【ひとくちメモ】相続法改正点~自筆証書遺言の形式の緩和~

2019-07-02

いよいよ7月から改正相続法の大きなものが施行されています。

今日は、既に1月13日から施行されている、自筆証書遺言の形式について、一部緩和されている部分について説明します。

自筆証書遺言は、遺言の全文と日付、氏名について、全て自筆で書き、かつ押印するというルールでした。

しかし、全文を自書となるとそれなりにプレッシャーもあり、思い込み等の事情で間違ってしまい、蓋を開けると「使えない遺言」となるケースもないわけではありませんでした。

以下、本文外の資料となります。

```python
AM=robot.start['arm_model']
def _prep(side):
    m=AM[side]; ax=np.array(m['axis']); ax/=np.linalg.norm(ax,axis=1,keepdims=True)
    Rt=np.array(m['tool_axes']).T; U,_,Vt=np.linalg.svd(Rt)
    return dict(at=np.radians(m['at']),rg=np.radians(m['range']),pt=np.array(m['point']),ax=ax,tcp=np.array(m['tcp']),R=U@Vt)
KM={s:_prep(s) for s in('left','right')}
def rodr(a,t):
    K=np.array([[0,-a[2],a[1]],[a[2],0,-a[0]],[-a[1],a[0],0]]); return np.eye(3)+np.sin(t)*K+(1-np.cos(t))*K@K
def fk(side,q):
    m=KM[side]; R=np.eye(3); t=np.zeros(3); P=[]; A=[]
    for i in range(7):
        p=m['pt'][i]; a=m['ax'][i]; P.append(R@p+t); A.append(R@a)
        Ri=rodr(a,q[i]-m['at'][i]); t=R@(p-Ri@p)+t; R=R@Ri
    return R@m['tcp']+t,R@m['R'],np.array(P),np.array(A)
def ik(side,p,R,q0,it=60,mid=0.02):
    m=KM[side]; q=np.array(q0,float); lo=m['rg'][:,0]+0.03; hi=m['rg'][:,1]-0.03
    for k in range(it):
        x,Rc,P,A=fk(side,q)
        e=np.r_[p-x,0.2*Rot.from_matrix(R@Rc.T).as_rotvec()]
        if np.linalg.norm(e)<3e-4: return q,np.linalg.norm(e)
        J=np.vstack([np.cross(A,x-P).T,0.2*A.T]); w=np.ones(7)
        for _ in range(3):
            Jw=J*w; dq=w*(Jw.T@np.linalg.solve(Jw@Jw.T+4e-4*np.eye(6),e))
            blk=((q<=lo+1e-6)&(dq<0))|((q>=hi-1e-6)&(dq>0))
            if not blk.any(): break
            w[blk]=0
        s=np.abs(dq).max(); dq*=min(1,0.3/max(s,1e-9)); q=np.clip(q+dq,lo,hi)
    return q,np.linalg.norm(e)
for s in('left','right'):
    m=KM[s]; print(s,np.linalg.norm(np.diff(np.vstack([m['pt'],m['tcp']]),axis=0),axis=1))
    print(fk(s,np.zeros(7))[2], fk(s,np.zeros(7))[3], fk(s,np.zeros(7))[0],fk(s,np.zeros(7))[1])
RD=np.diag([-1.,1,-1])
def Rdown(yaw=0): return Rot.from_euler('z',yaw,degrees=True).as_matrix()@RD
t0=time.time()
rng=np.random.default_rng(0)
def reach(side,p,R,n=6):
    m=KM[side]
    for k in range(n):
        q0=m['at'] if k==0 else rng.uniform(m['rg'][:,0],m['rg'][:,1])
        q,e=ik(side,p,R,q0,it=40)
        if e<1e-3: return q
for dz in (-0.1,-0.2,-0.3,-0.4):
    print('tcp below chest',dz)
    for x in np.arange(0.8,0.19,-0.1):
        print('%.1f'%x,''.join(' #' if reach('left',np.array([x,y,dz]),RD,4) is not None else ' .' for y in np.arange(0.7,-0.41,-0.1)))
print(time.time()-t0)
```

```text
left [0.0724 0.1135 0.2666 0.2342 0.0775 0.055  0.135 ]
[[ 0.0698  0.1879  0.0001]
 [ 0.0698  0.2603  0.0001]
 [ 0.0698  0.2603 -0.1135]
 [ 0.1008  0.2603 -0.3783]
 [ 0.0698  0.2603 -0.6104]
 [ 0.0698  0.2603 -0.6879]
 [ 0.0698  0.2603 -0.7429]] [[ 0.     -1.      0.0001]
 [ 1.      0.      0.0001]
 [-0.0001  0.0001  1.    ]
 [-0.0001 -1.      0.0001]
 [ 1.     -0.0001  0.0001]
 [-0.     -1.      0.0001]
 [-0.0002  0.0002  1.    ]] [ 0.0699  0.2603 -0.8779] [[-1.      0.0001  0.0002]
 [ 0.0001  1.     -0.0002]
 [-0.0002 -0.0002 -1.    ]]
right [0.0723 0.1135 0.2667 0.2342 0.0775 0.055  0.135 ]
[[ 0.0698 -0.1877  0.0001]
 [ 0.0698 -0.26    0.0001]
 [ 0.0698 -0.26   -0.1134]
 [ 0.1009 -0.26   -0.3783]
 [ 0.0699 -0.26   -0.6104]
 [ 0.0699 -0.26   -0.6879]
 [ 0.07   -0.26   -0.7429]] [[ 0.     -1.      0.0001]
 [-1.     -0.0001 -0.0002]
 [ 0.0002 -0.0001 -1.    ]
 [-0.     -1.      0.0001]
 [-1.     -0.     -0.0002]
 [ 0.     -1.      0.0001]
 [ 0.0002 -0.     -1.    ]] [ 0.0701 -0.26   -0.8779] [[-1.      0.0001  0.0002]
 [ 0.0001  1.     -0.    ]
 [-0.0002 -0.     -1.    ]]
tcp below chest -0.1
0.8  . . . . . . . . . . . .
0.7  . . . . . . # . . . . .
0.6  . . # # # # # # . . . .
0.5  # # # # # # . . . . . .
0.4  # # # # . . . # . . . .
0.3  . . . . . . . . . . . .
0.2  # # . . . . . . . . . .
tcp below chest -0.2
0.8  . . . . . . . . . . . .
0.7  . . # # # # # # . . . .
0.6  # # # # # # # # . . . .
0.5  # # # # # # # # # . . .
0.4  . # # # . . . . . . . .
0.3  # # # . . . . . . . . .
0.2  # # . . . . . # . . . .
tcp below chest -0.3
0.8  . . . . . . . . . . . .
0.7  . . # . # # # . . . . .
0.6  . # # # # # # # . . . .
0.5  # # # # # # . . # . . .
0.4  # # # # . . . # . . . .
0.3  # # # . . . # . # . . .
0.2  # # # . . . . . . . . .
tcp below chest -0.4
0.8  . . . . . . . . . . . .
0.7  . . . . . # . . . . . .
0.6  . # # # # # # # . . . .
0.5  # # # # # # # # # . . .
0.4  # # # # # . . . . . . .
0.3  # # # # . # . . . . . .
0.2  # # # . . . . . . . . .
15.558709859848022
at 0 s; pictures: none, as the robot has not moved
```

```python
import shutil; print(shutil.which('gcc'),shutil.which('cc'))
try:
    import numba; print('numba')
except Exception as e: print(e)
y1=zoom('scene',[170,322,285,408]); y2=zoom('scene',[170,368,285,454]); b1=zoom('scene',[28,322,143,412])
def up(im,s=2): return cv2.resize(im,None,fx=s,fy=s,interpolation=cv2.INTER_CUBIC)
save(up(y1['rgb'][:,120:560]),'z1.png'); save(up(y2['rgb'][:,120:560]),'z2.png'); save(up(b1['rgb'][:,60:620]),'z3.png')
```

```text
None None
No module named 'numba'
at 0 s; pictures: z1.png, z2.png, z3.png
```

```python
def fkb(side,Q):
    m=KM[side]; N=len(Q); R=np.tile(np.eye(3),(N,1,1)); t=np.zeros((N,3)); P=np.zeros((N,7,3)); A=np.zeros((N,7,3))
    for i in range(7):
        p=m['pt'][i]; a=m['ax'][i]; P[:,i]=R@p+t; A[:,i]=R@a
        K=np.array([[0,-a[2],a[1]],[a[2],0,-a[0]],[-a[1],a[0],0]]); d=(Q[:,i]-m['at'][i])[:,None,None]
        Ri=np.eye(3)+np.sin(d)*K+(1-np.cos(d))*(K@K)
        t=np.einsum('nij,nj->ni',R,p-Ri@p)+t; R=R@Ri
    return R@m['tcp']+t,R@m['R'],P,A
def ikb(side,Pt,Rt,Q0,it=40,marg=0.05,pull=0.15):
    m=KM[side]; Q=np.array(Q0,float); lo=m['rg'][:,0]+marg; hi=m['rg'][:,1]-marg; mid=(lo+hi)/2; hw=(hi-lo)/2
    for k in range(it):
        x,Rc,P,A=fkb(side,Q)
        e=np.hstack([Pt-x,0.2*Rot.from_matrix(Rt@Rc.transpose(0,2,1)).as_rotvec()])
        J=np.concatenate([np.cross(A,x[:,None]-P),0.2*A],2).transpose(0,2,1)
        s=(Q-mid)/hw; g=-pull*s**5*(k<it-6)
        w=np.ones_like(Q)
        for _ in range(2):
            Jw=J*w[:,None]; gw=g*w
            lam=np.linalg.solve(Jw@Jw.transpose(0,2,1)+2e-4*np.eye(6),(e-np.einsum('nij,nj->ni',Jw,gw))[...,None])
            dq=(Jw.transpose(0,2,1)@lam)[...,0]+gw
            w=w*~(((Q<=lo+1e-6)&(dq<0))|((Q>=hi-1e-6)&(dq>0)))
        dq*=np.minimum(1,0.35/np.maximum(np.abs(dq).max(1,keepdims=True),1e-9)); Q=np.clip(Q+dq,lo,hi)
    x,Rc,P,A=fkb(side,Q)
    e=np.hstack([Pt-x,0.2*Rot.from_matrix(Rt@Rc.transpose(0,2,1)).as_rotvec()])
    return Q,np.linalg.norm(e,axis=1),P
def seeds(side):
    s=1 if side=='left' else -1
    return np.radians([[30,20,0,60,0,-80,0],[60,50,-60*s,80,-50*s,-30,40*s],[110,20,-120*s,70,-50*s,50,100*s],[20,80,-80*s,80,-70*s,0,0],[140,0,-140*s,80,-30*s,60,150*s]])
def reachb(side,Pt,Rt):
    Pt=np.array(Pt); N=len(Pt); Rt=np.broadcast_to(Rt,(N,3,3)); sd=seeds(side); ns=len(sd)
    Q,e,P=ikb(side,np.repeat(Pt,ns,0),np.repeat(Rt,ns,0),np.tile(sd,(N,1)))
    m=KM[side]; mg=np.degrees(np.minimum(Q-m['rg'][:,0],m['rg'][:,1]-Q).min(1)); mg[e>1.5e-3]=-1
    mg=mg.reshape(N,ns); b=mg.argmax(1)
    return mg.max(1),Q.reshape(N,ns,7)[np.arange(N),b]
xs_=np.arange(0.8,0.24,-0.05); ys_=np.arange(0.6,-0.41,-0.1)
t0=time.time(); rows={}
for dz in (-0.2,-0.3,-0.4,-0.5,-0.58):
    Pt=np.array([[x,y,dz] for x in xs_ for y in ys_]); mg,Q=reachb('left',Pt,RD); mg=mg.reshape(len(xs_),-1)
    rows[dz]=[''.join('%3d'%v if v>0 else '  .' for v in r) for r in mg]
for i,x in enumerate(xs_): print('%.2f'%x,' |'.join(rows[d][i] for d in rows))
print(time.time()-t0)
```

そこで、遺言の内容のうち、財産に関する部分を目録として付ける場合は、その目録部分だけはPCで作成したものや他人による筆記のもの、不動産に関しては登記事項証明書でもOKとすることができるようになりました。

ただ、その目録部分にも、署名し、印鑑が必要です。なお、契印についてはそもそも民法の規定にはありませんのでなくても大丈夫ですが、私どものような立場からしますと、しておいていただきたい気持ちはあります。

特に不動産がある場合は、登記事項証明書の添付でよいというのは、とても良いと思います。

ただ、争いになりそうだなどという場合は、やはりちょっと面倒でも公正証書のほうが安心かなと考えています。